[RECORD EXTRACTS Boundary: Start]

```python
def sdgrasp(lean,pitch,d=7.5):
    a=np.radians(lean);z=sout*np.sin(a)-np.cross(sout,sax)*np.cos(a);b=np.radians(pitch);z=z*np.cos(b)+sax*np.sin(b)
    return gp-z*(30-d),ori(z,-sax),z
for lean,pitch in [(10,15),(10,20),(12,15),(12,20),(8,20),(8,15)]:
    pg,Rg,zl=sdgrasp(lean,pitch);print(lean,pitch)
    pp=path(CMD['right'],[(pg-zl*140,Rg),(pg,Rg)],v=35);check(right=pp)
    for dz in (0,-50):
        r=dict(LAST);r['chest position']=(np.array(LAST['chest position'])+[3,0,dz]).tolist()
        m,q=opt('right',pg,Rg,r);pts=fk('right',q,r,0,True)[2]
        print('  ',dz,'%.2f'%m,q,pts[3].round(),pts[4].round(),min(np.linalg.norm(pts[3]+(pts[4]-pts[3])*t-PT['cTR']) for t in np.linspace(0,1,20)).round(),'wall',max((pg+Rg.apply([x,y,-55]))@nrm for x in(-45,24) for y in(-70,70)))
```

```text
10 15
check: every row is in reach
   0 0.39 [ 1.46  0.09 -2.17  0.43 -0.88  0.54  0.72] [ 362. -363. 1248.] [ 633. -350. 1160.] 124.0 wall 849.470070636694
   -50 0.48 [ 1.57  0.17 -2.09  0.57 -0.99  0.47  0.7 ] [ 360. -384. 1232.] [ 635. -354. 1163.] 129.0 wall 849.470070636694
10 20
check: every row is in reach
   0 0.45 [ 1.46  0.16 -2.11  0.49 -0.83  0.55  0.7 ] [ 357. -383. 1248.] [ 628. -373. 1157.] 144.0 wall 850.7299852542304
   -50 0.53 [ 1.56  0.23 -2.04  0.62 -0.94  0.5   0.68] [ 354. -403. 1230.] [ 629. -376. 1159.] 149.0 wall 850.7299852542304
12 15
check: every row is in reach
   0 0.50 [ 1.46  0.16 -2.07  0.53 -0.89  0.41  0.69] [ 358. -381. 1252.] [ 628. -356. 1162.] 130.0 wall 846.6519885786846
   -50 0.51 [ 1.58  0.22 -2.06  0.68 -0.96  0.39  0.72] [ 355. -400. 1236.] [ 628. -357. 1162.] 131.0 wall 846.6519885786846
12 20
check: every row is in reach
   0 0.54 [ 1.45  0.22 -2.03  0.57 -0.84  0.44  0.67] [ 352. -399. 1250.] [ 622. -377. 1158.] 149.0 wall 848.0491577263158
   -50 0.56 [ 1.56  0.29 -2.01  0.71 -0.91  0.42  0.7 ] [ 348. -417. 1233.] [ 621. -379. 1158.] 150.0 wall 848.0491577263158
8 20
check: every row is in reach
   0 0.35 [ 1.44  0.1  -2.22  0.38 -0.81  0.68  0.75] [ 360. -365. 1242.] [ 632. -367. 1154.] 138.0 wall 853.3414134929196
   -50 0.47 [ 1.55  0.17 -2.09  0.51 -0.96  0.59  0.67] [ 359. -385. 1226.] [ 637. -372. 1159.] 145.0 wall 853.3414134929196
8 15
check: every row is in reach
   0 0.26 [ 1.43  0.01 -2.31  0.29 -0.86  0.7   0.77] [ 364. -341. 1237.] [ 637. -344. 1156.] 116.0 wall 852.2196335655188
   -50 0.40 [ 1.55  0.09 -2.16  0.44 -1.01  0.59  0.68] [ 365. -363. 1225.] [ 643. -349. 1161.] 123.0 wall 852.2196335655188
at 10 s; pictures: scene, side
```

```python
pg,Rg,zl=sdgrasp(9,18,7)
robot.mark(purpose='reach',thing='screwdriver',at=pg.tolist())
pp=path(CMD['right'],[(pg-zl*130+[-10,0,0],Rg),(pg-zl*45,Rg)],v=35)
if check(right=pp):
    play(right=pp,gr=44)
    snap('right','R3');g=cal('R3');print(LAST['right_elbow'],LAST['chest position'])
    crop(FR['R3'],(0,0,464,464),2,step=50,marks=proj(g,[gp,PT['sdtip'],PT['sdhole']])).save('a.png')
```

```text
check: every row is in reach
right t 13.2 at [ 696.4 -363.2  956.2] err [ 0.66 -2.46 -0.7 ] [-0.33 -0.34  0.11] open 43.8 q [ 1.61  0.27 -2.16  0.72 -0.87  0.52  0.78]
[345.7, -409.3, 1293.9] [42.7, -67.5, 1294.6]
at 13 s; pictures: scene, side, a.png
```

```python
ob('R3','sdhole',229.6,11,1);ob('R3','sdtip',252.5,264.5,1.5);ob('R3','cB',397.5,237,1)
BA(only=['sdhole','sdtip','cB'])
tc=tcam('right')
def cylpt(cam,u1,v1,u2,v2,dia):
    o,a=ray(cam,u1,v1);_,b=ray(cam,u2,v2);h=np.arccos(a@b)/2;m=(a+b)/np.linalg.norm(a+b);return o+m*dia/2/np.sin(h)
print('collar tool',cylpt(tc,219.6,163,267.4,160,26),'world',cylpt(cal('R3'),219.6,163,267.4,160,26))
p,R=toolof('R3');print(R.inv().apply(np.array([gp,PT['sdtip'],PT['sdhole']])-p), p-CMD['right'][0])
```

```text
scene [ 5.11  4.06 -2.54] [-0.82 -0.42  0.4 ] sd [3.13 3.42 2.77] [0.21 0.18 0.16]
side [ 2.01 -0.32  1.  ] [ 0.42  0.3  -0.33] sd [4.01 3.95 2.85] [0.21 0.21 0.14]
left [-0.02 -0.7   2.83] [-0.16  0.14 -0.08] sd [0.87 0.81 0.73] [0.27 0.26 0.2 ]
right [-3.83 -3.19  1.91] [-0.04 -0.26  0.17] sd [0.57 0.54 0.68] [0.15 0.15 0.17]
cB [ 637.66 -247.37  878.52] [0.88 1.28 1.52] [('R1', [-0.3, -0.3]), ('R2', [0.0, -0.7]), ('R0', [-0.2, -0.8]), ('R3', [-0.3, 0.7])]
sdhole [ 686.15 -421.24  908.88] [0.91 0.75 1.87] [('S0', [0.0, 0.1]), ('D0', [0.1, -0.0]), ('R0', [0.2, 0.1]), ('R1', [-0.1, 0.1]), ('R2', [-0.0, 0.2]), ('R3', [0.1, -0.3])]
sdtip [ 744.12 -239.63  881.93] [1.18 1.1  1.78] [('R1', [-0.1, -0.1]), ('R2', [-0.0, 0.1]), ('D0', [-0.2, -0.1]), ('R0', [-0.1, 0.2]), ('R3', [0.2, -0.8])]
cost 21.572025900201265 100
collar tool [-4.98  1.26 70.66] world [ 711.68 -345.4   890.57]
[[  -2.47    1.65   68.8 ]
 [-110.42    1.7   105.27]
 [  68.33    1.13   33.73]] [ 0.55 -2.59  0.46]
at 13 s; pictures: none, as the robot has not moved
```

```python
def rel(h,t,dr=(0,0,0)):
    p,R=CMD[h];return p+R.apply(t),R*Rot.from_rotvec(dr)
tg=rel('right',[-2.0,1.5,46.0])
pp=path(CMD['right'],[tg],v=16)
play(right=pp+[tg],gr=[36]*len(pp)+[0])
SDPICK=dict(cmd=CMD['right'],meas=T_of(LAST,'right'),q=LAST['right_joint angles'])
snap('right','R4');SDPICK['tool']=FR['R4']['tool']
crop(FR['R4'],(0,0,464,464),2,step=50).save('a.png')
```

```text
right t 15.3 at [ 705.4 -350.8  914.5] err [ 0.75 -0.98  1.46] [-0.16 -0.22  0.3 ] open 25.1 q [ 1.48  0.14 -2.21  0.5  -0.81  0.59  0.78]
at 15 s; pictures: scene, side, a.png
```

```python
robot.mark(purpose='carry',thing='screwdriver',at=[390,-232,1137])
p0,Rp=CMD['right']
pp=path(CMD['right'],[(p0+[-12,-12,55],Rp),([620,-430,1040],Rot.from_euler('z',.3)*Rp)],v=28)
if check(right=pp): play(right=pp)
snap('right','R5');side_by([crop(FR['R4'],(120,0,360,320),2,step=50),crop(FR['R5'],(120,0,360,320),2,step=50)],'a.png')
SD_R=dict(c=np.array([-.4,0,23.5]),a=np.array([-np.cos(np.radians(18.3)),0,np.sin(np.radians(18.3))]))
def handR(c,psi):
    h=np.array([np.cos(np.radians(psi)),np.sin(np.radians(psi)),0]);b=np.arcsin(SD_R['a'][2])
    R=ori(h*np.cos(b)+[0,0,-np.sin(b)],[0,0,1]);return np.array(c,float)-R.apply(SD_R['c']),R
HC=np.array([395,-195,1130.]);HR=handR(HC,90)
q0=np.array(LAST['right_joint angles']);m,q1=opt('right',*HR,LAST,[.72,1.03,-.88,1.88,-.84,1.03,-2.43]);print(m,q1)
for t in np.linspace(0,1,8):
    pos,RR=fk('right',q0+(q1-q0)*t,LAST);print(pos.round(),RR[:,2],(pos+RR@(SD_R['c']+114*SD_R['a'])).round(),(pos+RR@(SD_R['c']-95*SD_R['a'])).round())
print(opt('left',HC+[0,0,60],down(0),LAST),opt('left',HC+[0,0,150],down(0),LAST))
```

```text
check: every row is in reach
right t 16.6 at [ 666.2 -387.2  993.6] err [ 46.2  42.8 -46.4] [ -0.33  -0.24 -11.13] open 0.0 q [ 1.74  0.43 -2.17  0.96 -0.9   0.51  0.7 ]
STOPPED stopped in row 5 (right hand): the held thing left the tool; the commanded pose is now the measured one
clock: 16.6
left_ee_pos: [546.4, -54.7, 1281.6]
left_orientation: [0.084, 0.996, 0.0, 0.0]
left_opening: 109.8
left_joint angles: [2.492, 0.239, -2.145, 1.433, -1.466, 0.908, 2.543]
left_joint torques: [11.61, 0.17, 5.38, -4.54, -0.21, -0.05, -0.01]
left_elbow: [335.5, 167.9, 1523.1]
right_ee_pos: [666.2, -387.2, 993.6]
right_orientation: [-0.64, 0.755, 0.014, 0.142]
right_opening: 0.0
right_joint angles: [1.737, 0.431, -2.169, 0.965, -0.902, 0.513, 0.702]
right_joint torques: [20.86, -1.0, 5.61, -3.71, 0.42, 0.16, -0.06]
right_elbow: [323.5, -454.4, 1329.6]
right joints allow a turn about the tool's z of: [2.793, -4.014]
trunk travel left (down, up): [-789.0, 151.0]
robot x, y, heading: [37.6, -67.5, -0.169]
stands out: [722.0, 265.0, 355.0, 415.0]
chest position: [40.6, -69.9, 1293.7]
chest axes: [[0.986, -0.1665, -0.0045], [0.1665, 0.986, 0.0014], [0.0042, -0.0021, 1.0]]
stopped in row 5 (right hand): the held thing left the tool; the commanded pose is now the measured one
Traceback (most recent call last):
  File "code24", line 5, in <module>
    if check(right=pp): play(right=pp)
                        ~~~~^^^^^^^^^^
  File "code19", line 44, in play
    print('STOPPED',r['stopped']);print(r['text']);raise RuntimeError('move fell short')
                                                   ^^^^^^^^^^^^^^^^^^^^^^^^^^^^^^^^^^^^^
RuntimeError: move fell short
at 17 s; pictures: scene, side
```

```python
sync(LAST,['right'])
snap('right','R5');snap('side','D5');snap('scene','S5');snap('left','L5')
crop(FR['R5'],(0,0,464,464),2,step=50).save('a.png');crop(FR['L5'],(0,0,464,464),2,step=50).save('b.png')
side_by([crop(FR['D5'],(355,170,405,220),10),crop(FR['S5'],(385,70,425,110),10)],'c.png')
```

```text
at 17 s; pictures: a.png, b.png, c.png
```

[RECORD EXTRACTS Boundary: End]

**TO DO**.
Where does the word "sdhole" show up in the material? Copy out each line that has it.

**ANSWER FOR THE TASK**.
    crop(FR['R3'],(0,0,464,464),2,step=50,marks=proj(g,[gp,PT['sdtip'],PT['sdhole']])).save('a.png')
ob('R3','sdhole',229.6,11,1);ob('R3','sdtip',252.5,264.5,1.5);ob('R3','cB',397.5,237,1)
BA(only=['sdhole','sdtip','cB'])
p,R=toolof('R3');print(R.inv().apply(np.array([gp,PT['sdtip'],PT['sdhole']])-p), p-CMD['right'][0])
sdhole [ 686.15 -421.24  908.88] [0.91 0.75 1.87] [('S0', [0.0, 0.1]), ('D0', [0.1, -0.0]), ('R0', [0.2, 0.1]), ('R1', [-0.1, 0.1]), ('R2', [-0.0, 0.2]), ('R3', [0.1, -0.3])]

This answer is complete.